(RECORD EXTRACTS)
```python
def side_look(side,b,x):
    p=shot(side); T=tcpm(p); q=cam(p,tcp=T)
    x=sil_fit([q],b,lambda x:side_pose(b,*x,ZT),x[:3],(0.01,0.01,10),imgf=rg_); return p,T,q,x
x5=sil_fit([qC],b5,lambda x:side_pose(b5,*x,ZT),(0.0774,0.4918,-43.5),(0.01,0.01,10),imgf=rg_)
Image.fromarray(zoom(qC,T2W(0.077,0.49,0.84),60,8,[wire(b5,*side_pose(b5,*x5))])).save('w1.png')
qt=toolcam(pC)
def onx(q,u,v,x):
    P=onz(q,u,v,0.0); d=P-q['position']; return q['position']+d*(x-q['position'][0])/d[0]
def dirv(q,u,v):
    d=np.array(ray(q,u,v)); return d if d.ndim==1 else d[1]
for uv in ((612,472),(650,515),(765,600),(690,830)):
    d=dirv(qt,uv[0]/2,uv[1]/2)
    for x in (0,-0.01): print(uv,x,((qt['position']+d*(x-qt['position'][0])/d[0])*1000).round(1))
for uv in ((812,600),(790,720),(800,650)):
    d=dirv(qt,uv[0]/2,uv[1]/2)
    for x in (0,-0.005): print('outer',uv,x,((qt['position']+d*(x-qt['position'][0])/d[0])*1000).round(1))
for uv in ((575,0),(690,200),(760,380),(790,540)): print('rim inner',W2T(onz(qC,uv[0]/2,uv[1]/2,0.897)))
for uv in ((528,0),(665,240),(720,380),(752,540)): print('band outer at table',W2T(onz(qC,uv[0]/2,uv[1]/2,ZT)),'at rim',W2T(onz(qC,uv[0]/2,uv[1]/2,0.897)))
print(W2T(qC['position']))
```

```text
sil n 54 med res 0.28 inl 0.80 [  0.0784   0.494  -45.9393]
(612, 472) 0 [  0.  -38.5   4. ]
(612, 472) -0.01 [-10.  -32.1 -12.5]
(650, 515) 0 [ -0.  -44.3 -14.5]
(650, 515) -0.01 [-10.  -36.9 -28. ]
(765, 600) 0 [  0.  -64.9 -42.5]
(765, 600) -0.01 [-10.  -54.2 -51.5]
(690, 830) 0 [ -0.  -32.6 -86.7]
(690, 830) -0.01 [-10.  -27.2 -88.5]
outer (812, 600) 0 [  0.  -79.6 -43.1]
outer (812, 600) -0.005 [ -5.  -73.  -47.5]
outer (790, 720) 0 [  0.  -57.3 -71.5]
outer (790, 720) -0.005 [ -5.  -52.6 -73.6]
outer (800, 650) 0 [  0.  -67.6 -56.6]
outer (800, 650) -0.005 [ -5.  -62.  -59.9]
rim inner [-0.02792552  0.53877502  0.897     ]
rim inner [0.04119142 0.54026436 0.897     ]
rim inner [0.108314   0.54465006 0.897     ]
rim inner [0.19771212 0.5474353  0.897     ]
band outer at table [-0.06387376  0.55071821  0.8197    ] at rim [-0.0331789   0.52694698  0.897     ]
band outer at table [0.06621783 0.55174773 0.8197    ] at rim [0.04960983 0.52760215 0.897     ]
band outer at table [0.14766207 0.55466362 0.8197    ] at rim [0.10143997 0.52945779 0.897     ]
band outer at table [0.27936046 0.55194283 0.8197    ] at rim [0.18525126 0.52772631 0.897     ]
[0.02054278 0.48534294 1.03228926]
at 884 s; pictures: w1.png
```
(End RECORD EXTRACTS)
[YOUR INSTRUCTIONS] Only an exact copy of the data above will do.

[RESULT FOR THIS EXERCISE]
```python
def side_look(side,b,x):
    p=shot(side); T=tcpm(p); q=cam(p,tcp=T)
    x=sil_fit([q],b,lambda x:side_pose(b,*x,ZT),x[:3],(0.01,0.01,10),imgf=rg_); return p,T,q,x
x5=sil_fit([qC],b5,lambda x:side_pose(b5,*x,ZT),(0.0774,0.4918,-43.5),(0.01,0.01,10),imgf=rg_)
Image.fromarray(zoom(qC,T2W(0.077,0.49,0.84),60,8,[wire(b5,*side_pose(b5,*x5))])).save('w1.png')
qt=toolcam(pC)
def onx(q,u,v,x):
    P=onz(q,u,v,0.0); d=P-q['position']; return q['position']+d*(x-q['position'][0])/d[0]
def dirv(q,u,v):
    d=np.array(ray(q,u,v)); return d if d.ndim==1 else d[1]
for uv in ((612,472),(650,515),(765,600),(690,830)):
    d=dirv(qt,uv[0]/2,uv[1]/2)
    for x in (0,-0.01): print(uv,x,((qt['position']+d*(x-qt['position'][0])/d[0])*1000).round(1))
for uv in ((812,600),(790,720),(800,650)):
    d=dirv(qt,uv[0]/2,uv[1]/2)
    for x in (0,-0.005): print('outer',uv,x,((qt['position']+d*(x-qt['position'][0])/d[0])*1000).round(1))
for uv in ((575,0),(690,200),(760,380),(790,540)): print('rim inner',W2T(onz(qC,uv[0]/2,uv[1]/2,0.897)))
for uv in ((528,0),(665,240),(720,380),(752,540)): print('band outer at table',W2T(onz(qC,uv[0]/2,uv[1]/2,ZT)),'at rim',W2T(onz(qC,uv[0]/2,uv[1]/2,0.897)))
print(W2T(qC['position']))
```

```text
sil n 54 med res 0.28 inl 0.80 [  0.0784   0.494  -45.9393]
(612, 472) 0 [  0.  -38.5   4. ]
(612, 472) -0.01 [-10.  -32.1 -12.5]
(650, 515) 0 [ -0.  -44.3 -14.5]
(650, 515) -0.01 [-10.  -36.9 -28. ]
(765, 600) 0 [  0.  -64.9 -42.5]
(765, 600) -0.01 [-10.  -54.2 -51.5]
(690, 830) 0 [ -0.  -32.6 -86.7]
(690, 830) -0.01 [-10.  -27.2 -88.5]
outer (812, 600) 0 [  0.  -79.6 -43.1]
outer (812, 600) -0.005 [ -5.  -73.  -47.5]
outer (790, 720) 0 [  0.  -57.3 -71.5]
outer (790, 720) -0.005 [ -5.  -52.6 -73.6]
outer (800, 650) 0 [  0.  -67.6 -56.6]
outer (800, 650) -0.005 [ -5.  -62.  -59.9]
rim inner [-0.02792552  0.53877502  0.897     ]
rim inner [0.04119142 0.54026436 0.897     ]
rim inner [0.108314   0.54465006 0.897     ]
rim inner [0.19771212 0.5474353  0.897     ]
band outer at table [-0.06387376  0.55071821  0.8197    ] at rim [-0.0331789   0.52694698  0.897     ]
band outer at table [0.06621783 0.55174773 0.8197    ] at rim [0.04960983 0.52760215 0.897     ]
band outer at table [0.14766207 0.55466362 0.8197    ] at rim [0.10143997 0.52945779 0.897     ]
band outer at table [0.27936046 0.55194283 0.8197    ] at rim [0.18525126 0.52772631 0.897     ]
[0.02054278 0.48534294 1.03228926]
at 884 s; pictures: w1.png
```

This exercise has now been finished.